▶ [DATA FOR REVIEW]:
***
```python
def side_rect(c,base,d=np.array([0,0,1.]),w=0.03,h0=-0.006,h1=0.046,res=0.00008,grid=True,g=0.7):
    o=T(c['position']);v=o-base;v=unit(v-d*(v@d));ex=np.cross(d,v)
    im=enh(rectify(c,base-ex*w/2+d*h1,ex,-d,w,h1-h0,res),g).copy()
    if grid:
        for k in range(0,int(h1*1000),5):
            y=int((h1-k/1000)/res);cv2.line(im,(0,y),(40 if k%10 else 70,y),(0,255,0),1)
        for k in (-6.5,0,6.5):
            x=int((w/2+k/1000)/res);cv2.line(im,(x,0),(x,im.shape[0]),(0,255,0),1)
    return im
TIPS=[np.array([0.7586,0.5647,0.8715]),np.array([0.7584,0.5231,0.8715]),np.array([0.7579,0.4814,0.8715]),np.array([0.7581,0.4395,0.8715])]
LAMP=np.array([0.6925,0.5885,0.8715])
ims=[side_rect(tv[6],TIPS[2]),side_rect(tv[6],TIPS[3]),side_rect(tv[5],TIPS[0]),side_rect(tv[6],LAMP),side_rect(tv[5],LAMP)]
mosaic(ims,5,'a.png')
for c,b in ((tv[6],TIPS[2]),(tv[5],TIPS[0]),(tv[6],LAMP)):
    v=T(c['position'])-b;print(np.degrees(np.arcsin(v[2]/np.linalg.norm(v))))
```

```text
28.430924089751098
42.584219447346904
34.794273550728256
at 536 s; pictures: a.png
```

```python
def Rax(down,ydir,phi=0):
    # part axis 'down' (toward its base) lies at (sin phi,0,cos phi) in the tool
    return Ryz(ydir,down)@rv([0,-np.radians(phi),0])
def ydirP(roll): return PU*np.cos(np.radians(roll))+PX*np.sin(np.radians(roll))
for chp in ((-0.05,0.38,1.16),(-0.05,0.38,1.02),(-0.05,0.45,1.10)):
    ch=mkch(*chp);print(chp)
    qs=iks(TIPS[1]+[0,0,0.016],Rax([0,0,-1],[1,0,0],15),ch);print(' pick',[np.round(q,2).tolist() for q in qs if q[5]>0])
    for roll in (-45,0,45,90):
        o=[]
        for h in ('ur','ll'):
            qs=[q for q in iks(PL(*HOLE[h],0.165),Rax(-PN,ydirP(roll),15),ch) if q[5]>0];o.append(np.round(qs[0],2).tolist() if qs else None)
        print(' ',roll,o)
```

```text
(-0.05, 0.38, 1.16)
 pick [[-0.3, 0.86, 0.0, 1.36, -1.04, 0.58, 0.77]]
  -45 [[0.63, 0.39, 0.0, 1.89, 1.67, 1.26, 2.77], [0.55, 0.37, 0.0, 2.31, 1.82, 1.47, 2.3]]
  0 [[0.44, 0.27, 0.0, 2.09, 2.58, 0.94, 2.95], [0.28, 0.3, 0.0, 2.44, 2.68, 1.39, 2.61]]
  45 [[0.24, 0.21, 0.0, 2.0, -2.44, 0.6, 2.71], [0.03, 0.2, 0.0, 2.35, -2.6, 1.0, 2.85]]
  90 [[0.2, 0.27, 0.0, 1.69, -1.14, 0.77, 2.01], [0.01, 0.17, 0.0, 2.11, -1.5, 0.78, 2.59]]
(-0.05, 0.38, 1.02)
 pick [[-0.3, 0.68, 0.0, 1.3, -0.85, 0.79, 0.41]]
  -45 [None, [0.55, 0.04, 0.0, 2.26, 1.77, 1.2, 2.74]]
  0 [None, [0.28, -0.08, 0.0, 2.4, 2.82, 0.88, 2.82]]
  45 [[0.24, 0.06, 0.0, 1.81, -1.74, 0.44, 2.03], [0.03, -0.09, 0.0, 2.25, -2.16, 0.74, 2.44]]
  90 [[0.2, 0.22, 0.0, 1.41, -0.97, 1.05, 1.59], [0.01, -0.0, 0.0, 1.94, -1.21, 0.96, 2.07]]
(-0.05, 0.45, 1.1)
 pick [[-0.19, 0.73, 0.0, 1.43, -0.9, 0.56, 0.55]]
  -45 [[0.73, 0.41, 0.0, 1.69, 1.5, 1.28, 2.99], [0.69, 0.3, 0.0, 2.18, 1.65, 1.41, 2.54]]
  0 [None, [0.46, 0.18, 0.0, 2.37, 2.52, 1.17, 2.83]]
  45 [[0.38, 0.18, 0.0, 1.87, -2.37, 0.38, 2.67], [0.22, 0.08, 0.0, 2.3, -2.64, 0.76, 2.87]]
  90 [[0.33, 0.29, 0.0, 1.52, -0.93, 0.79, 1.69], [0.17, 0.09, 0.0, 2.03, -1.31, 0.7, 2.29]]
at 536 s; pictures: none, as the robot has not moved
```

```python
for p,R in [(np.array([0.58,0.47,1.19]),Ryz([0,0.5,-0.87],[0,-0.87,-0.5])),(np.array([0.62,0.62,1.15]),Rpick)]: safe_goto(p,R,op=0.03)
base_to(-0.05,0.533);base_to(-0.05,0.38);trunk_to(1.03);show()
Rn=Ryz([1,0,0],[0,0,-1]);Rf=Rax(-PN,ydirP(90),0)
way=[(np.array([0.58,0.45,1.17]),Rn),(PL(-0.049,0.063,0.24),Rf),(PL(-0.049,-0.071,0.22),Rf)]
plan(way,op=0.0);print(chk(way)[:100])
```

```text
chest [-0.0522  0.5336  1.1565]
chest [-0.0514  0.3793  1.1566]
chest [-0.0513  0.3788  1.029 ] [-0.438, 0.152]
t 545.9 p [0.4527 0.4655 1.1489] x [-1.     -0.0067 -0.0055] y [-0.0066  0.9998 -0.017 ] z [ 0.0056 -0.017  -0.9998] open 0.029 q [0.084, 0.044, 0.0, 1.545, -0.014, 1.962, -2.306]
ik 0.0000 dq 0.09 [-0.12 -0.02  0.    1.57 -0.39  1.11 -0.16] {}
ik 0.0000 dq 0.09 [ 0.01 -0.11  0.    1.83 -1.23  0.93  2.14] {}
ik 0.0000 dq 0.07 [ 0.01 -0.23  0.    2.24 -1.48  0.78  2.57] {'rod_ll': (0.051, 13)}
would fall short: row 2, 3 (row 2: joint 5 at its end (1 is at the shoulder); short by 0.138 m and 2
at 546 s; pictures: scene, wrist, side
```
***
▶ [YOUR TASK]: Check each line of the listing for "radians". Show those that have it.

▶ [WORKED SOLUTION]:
    return Ryz(ydir,down)@rv([0,-np.radians(phi),0])
def ydirP(roll): return PU*np.cos(np.radians(roll))+PX*np.sin(np.radians(roll))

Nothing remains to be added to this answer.